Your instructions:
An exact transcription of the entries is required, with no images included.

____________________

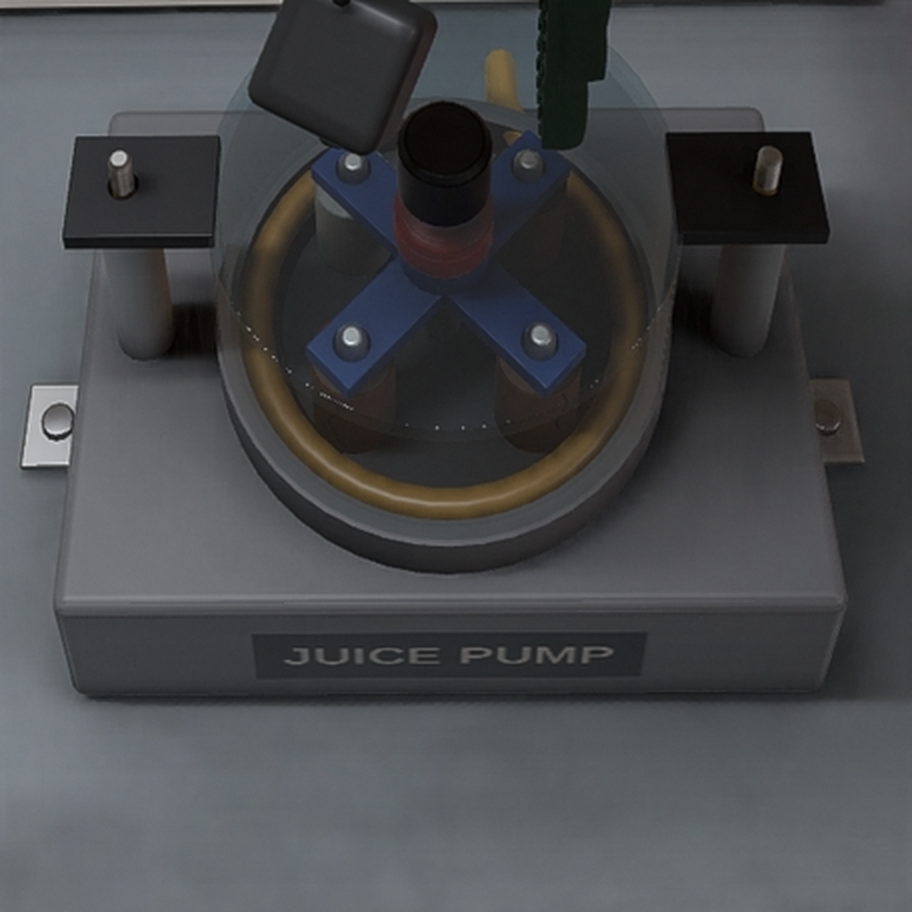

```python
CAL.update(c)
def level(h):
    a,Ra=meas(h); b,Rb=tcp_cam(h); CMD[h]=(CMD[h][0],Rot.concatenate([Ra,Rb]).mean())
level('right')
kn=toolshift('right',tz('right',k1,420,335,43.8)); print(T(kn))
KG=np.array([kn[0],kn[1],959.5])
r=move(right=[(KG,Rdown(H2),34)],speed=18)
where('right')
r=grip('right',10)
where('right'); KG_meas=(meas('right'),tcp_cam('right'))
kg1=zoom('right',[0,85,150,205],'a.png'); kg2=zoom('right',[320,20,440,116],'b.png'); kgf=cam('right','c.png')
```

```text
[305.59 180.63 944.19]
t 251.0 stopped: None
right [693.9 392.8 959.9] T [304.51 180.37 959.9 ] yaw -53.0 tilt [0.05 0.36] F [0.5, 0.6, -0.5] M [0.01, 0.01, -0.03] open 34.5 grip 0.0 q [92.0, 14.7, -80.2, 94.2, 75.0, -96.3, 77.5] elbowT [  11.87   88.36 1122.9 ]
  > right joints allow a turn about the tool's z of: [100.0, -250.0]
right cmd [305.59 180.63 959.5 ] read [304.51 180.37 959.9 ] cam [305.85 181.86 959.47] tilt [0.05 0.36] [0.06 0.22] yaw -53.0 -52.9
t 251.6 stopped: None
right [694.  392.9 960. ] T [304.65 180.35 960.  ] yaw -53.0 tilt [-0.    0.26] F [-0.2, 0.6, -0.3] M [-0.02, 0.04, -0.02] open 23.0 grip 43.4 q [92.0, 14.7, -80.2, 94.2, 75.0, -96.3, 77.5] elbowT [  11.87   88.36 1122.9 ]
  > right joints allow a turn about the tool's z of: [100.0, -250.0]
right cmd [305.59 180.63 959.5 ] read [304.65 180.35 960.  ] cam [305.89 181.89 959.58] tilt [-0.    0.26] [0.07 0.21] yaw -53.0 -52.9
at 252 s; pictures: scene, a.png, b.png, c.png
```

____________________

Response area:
```python
CAL.update(c)
def level(h):
    a,Ra=meas(h); b,Rb=tcp_cam(h); CMD[h]=(CMD[h][0],Rot.concatenate([Ra,Rb]).mean())
level('right')
kn=toolshift('right',tz('right',k1,420,335,43.8)); print(T(kn))
KG=np.array([kn[0],kn[1],959.5])
r=move(right=[(KG,Rdown(H2),34)],speed=18)
where('right')
r=grip('right',10)
where('right'); KG_meas=(meas('right'),tcp_cam('right'))
kg1=zoom('right',[0,85,150,205],'a.png'); kg2=zoom('right',[320,20,440,116],'b.png'); kgf=cam('right','c.png')
```

```text
[305.59 180.63 944.19]
t 251.0 stopped: None
right [693.9 392.8 959.9] T [304.51 180.37 959.9 ] yaw -53.0 tilt [0.05 0.36] F [0.5, 0.6, -0.5] M [0.01, 0.01, -0.03] open 34.5 grip 0.0 q [92.0, 14.7, -80.2, 94.2, 75.0, -96.3, 77.5] elbowT [  11.87   88.36 1122.9 ]
  > right joints allow a turn about the tool's z of: [100.0, -250.0]
right cmd [305.59 180.63 959.5 ] read [304.51 180.37 959.9 ] cam [305.85 181.86 959.47] tilt [0.05 0.36] [0.06 0.22] yaw -53.0 -52.9
t 251.6 stopped: None
right [694.  392.9 960. ] T [304.65 180.35 960.  ] yaw -53.0 tilt [-0.    0.26] F [-0.2, 0.6, -0.3] M [-0.02, 0.04, -0.02] open 23.0 grip 43.4 q [92.0, 14.7, -80.2, 94.2, 75.0, -96.3, 77.5] elbowT [  11.87   88.36 1122.9 ]
  > right joints allow a turn about the tool's z of: [100.0, -250.0]
right cmd [305.59 180.63 959.5 ] read [304.65 180.35 960.  ] cam [305.89 181.89 959.58] tilt [-0.    0.26] [0.07 0.21] yaw -53.0 -52.9
at 252 s; pictures: scene, a.png, b.png, c.png
```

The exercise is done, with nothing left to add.